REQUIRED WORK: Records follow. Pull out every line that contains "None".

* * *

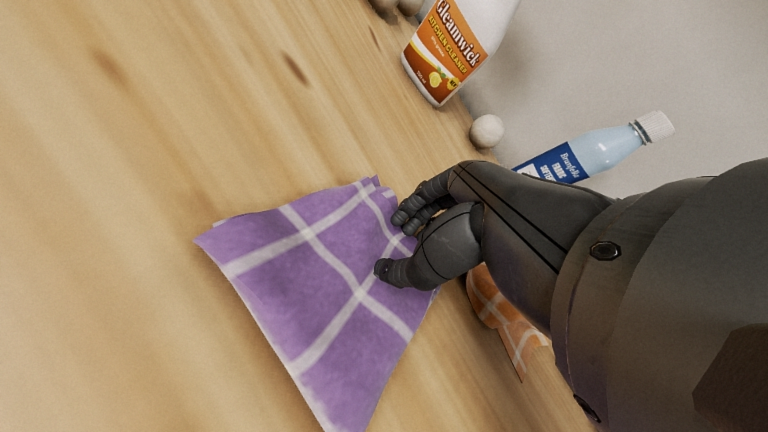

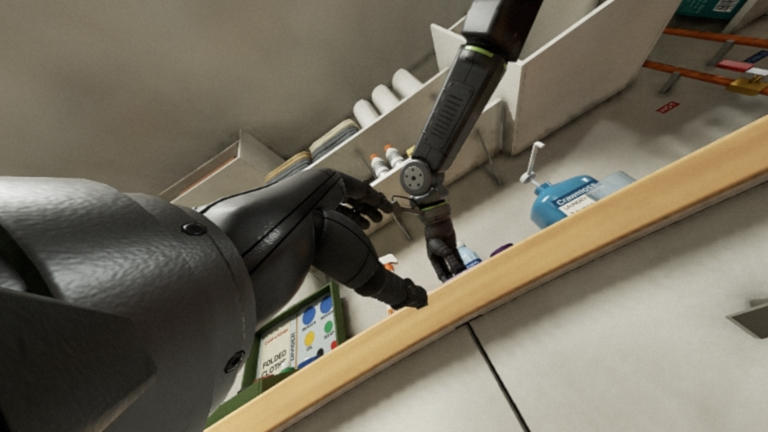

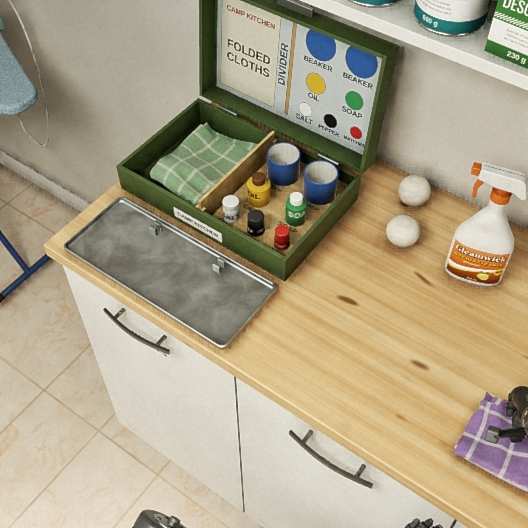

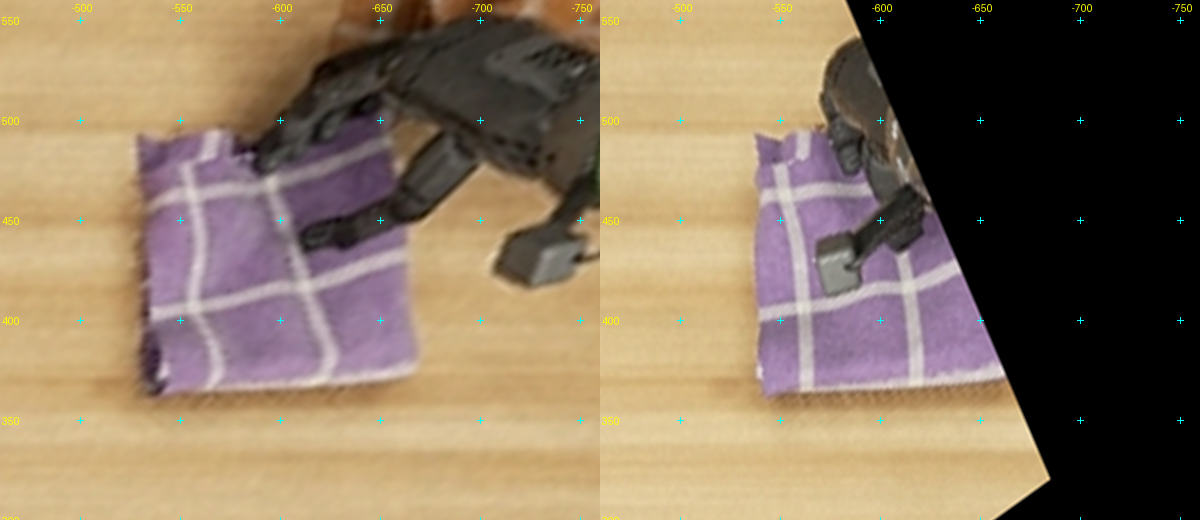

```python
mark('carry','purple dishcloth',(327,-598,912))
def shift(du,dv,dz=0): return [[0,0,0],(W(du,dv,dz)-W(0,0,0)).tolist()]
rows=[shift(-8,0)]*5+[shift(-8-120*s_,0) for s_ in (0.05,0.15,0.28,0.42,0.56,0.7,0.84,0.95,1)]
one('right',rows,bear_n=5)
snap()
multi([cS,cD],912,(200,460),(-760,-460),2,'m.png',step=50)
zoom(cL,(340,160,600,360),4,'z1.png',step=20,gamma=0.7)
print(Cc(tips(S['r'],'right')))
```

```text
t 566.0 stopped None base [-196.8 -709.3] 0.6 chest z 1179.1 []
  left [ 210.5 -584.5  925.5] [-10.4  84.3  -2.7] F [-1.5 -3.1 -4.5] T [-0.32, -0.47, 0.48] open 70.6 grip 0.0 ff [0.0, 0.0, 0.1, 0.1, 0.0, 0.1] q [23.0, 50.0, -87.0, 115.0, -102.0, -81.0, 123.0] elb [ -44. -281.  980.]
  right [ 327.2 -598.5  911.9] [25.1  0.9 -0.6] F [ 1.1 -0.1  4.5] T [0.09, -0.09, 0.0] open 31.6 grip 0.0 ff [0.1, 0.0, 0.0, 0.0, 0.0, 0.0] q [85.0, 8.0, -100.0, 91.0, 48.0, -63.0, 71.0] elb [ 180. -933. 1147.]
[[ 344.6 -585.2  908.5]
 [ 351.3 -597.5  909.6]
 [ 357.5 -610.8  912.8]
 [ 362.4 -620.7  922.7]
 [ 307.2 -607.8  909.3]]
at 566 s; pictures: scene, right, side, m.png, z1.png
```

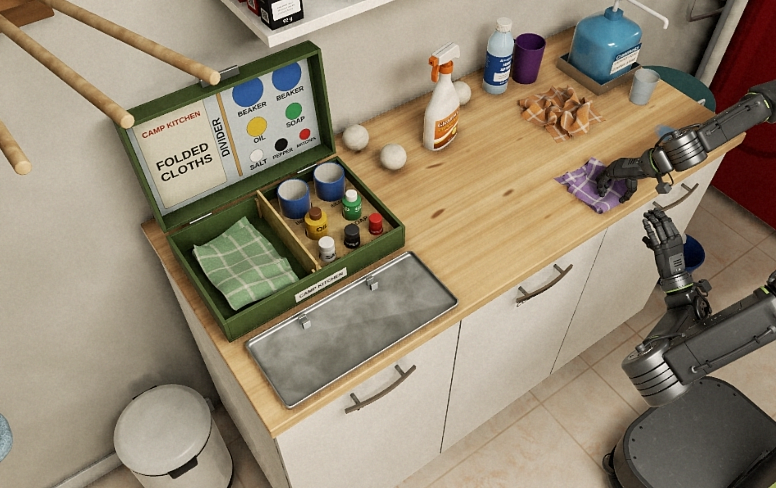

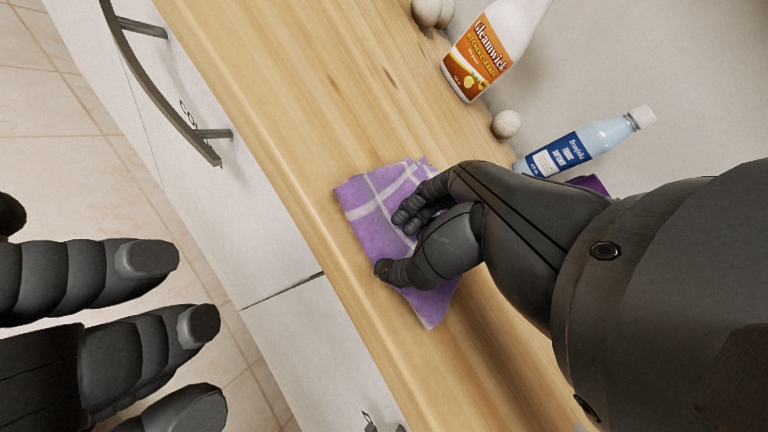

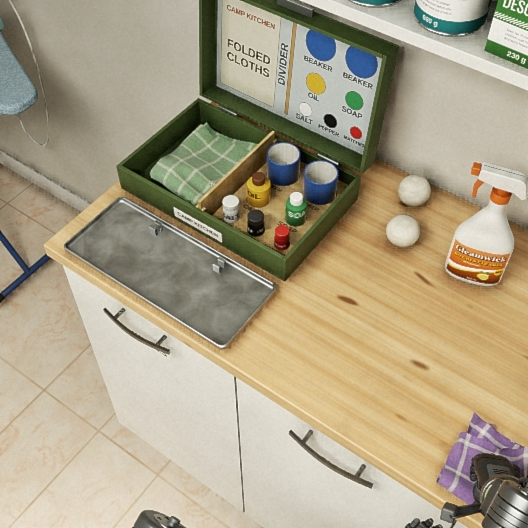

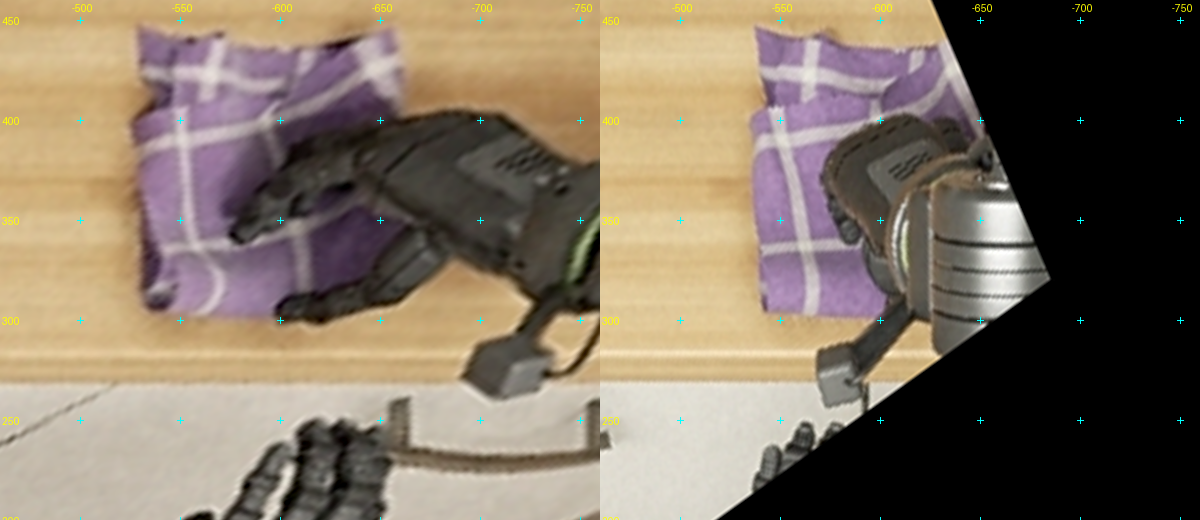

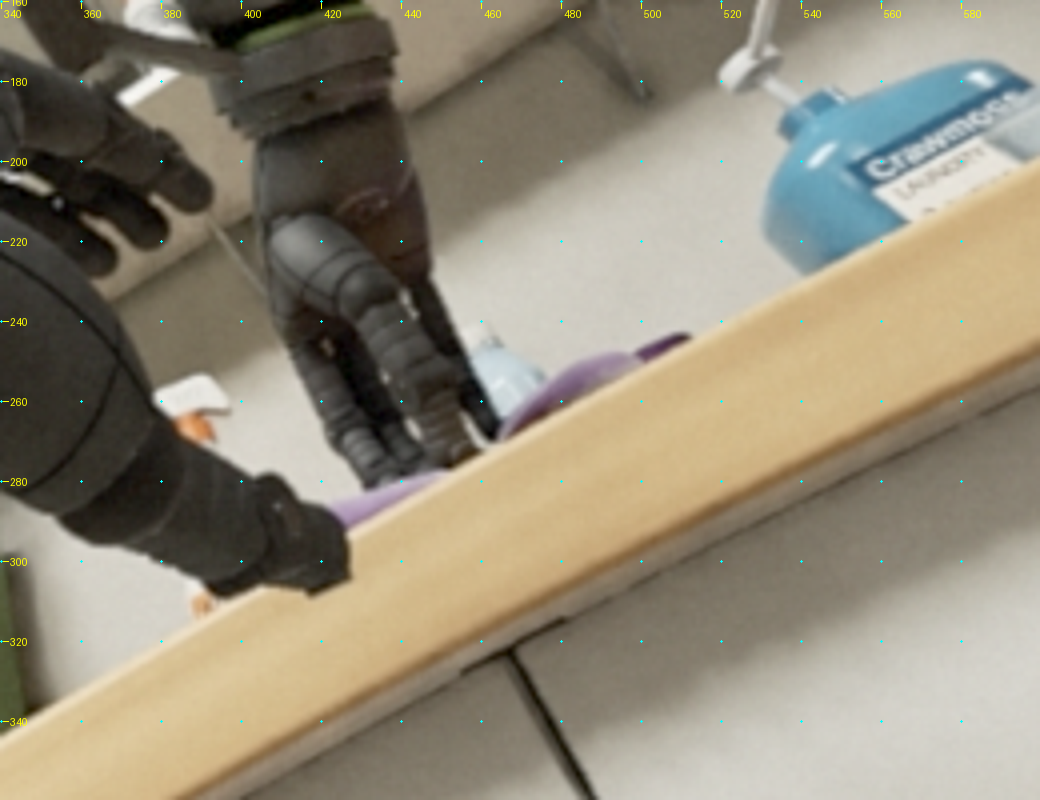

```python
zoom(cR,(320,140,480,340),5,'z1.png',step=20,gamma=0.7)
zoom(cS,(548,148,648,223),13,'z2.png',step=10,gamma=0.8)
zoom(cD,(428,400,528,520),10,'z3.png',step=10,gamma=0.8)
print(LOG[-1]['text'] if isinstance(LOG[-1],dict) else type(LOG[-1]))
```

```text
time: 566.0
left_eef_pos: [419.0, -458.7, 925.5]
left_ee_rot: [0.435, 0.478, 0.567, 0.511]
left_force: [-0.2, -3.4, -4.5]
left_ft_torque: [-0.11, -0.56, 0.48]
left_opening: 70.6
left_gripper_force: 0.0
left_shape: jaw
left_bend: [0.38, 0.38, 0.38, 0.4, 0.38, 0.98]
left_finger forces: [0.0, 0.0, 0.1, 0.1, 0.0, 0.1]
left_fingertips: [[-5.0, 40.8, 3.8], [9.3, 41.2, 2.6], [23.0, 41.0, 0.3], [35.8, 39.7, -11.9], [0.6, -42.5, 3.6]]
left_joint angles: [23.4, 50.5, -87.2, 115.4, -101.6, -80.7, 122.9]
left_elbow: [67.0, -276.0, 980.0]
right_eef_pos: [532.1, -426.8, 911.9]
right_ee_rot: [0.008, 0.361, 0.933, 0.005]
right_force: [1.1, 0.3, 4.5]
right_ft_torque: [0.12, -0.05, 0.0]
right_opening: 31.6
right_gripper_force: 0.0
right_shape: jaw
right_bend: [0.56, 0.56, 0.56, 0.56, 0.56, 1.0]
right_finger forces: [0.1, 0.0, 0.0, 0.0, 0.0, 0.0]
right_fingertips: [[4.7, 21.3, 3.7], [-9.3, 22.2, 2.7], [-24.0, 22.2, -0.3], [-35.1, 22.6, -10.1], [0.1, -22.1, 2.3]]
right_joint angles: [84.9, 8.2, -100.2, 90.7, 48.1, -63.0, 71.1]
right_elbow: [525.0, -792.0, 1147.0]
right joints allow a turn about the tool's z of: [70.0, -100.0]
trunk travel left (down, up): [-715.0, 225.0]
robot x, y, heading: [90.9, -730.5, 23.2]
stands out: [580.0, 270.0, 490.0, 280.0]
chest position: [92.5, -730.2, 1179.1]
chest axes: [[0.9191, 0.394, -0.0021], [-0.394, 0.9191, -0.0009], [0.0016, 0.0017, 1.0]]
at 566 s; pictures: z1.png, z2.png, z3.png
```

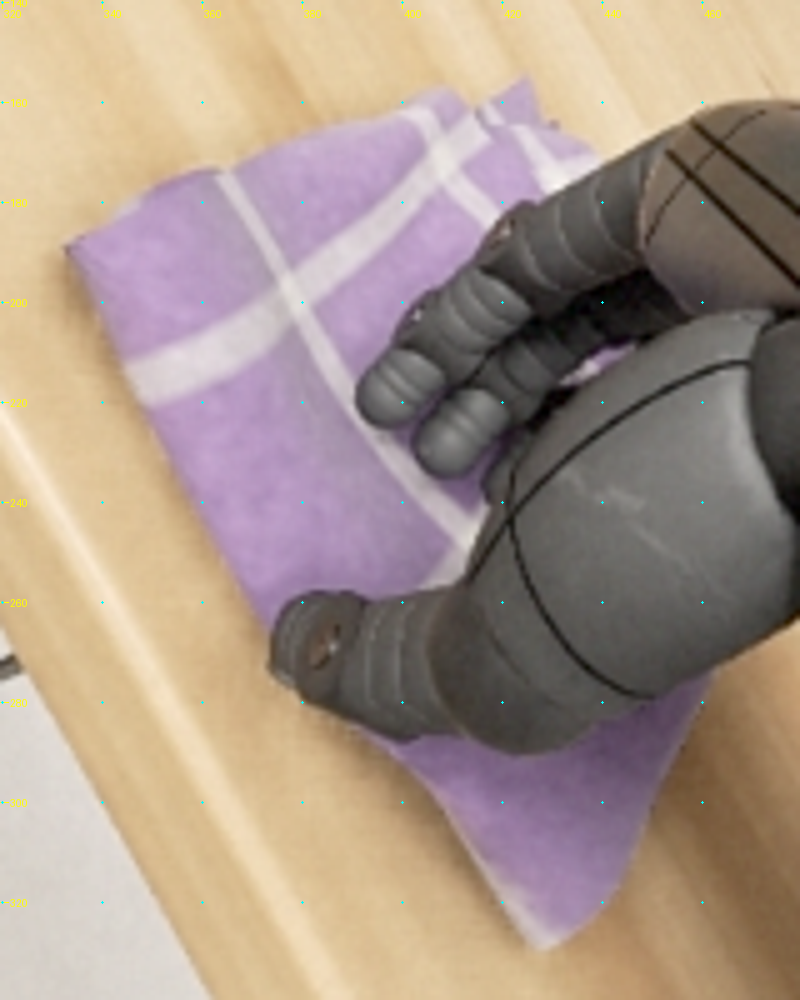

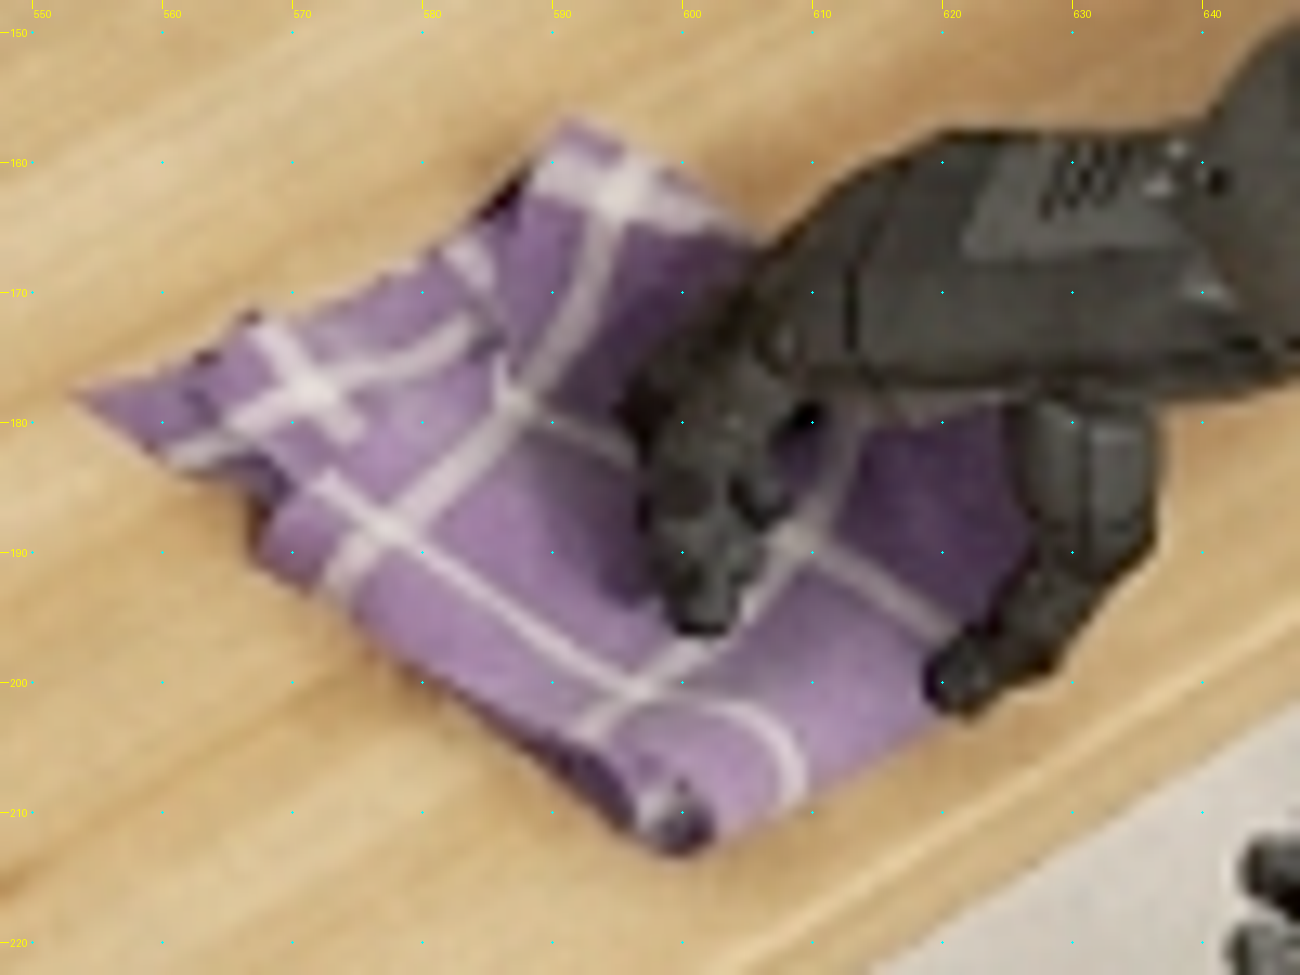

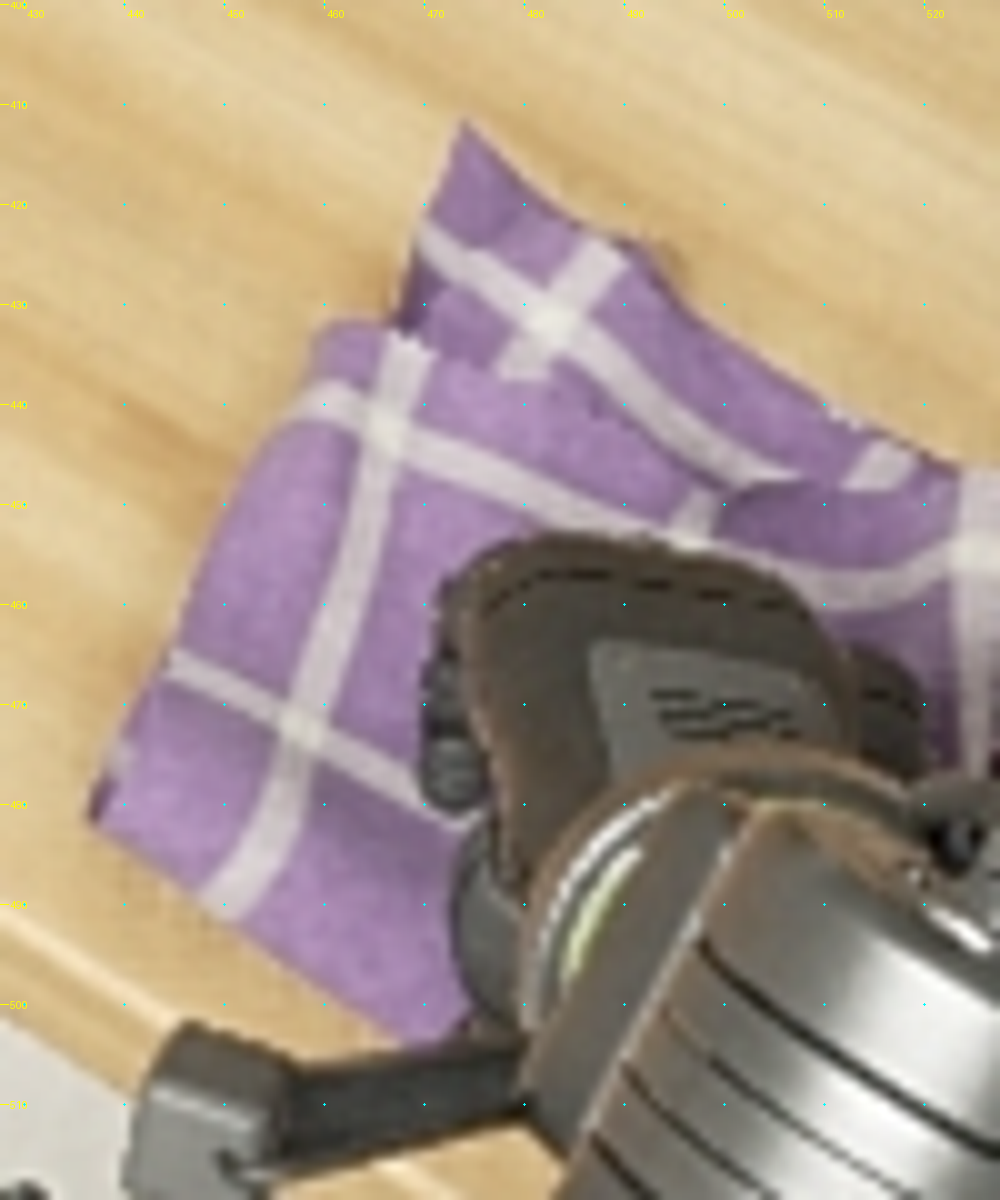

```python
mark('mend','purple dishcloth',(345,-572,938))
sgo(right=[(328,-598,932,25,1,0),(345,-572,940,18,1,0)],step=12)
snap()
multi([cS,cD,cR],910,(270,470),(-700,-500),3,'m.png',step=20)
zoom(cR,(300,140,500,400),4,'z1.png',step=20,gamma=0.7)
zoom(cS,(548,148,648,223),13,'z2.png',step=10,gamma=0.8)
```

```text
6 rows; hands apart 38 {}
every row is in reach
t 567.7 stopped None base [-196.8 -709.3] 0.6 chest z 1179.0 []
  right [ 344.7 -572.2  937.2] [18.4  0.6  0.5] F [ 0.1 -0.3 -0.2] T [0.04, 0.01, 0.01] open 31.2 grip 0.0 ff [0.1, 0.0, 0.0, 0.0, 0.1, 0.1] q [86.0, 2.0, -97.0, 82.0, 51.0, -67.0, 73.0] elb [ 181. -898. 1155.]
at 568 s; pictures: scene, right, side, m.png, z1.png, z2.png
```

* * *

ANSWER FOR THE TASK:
t 566.0 stopped None base [-196.8 -709.3] 0.6 chest z 1179.1 []
t 567.7 stopped None base [-196.8 -709.3] 0.6 chest z 1179.0 []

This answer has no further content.